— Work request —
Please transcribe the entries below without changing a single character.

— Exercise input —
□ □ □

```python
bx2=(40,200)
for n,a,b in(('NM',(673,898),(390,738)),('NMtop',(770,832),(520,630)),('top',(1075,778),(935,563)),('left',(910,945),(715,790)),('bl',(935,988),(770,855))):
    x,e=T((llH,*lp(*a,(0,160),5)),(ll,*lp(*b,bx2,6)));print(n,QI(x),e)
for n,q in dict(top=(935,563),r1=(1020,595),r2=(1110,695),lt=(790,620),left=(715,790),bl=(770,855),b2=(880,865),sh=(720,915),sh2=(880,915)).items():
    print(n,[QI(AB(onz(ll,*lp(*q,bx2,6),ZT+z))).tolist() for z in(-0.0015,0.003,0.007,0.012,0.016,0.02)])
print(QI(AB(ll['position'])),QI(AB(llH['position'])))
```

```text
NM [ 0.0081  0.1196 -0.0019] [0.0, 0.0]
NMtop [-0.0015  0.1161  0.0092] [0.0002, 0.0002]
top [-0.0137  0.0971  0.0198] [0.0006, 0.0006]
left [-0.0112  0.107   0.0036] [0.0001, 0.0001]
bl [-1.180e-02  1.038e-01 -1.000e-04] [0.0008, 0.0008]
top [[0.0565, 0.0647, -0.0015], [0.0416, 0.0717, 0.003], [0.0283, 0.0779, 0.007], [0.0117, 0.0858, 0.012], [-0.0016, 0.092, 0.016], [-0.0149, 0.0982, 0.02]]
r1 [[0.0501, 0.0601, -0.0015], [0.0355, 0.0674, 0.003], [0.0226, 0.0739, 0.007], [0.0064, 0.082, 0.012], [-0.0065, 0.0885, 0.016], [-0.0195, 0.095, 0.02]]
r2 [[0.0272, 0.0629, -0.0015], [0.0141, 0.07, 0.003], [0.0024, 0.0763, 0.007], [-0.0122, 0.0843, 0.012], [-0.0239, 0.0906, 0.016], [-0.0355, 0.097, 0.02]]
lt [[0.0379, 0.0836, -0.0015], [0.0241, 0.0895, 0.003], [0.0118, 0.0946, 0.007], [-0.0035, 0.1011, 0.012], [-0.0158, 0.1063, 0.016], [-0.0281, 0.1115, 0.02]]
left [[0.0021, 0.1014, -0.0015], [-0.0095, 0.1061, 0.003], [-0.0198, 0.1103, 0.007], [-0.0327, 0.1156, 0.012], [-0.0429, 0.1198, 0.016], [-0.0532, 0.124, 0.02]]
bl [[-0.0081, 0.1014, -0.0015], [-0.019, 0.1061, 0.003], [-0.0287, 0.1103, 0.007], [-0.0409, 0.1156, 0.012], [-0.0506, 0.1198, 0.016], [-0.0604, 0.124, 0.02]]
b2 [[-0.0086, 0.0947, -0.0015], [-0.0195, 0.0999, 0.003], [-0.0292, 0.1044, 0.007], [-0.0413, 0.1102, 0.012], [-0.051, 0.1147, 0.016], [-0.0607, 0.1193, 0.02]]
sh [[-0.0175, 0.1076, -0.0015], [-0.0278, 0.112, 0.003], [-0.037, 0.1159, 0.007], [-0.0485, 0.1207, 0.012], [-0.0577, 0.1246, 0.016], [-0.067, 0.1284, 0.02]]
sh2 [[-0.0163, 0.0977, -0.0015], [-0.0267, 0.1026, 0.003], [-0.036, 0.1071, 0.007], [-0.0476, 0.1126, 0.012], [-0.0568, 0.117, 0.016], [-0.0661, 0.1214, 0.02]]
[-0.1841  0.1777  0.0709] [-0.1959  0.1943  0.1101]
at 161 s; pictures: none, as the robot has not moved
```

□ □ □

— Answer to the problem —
```python
bx2=(40,200)
for n,a,b in(('NM',(673,898),(390,738)),('NMtop',(770,832),(520,630)),('top',(1075,778),(935,563)),('left',(910,945),(715,790)),('bl',(935,988),(770,855))):
    x,e=T((llH,*lp(*a,(0,160),5)),(ll,*lp(*b,bx2,6)));print(n,QI(x),e)
for n,q in dict(top=(935,563),r1=(1020,595),r2=(1110,695),lt=(790,620),left=(715,790),bl=(770,855),b2=(880,865),sh=(720,915),sh2=(880,915)).items():
    print(n,[QI(AB(onz(ll,*lp(*q,bx2,6),ZT+z))).tolist() for z in(-0.0015,0.003,0.007,0.012,0.016,0.02)])
print(QI(AB(ll['position'])),QI(AB(llH['position'])))
```

```text
NM [ 0.0081  0.1196 -0.0019] [0.0, 0.0]
NMtop [-0.0015  0.1161  0.0092] [0.0002, 0.0002]
top [-0.0137  0.0971  0.0198] [0.0006, 0.0006]
left [-0.0112  0.107   0.0036] [0.0001, 0.0001]
bl [-1.180e-02  1.038e-01 -1.000e-04] [0.0008, 0.0008]
top [[0.0565, 0.0647, -0.0015], [0.0416, 0.0717, 0.003], [0.0283, 0.0779, 0.007], [0.0117, 0.0858, 0.012], [-0.0016, 0.092, 0.016], [-0.0149, 0.0982, 0.02]]
r1 [[0.0501, 0.0601, -0.0015], [0.0355, 0.0674, 0.003], [0.0226, 0.0739, 0.007], [0.0064, 0.082, 0.012], [-0.0065, 0.0885, 0.016], [-0.0195, 0.095, 0.02]]
r2 [[0.0272, 0.0629, -0.0015], [0.0141, 0.07, 0.003], [0.0024, 0.0763, 0.007], [-0.0122, 0.0843, 0.012], [-0.0239, 0.0906, 0.016], [-0.0355, 0.097, 0.02]]
lt [[0.0379, 0.0836, -0.0015], [0.0241, 0.0895, 0.003], [0.0118, 0.0946, 0.007], [-0.0035, 0.1011, 0.012], [-0.0158, 0.1063, 0.016], [-0.0281, 0.1115, 0.02]]
left [[0.0021, 0.1014, -0.0015], [-0.0095, 0.1061, 0.003], [-0.0198, 0.1103, 0.007], [-0.0327, 0.1156, 0.012], [-0.0429, 0.1198, 0.016], [-0.0532, 0.124, 0.02]]
bl [[-0.0081, 0.1014, -0.0015], [-0.019, 0.1061, 0.003], [-0.0287, 0.1103, 0.007], [-0.0409, 0.1156, 0.012], [-0.0506, 0.1198, 0.016], [-0.0604, 0.124, 0.02]]
b2 [[-0.0086, 0.0947, -0.0015], [-0.0195, 0.0999, 0.003], [-0.0292, 0.1044, 0.007], [-0.0413, 0.1102, 0.012], [-0.051, 0.1147, 0.016], [-0.0607, 0.1193, 0.02]]
sh [[-0.0175, 0.1076, -0.0015], [-0.0278, 0.112, 0.003], [-0.037, 0.1159, 0.007], [-0.0485, 0.1207, 0.012], [-0.0577, 0.1246, 0.016], [-0.067, 0.1284, 0.02]]
sh2 [[-0.0163, 0.0977, -0.0015], [-0.0267, 0.1026, 0.003], [-0.036, 0.1071, 0.007], [-0.0476, 0.1126, 0.012], [-0.0568, 0.117, 0.016], [-0.0661, 0.1214, 0.02]]
[-0.1841  0.1777  0.0709] [-0.1959  0.1943  0.1101]
at 161 s; pictures: none, as the robot has not moved
```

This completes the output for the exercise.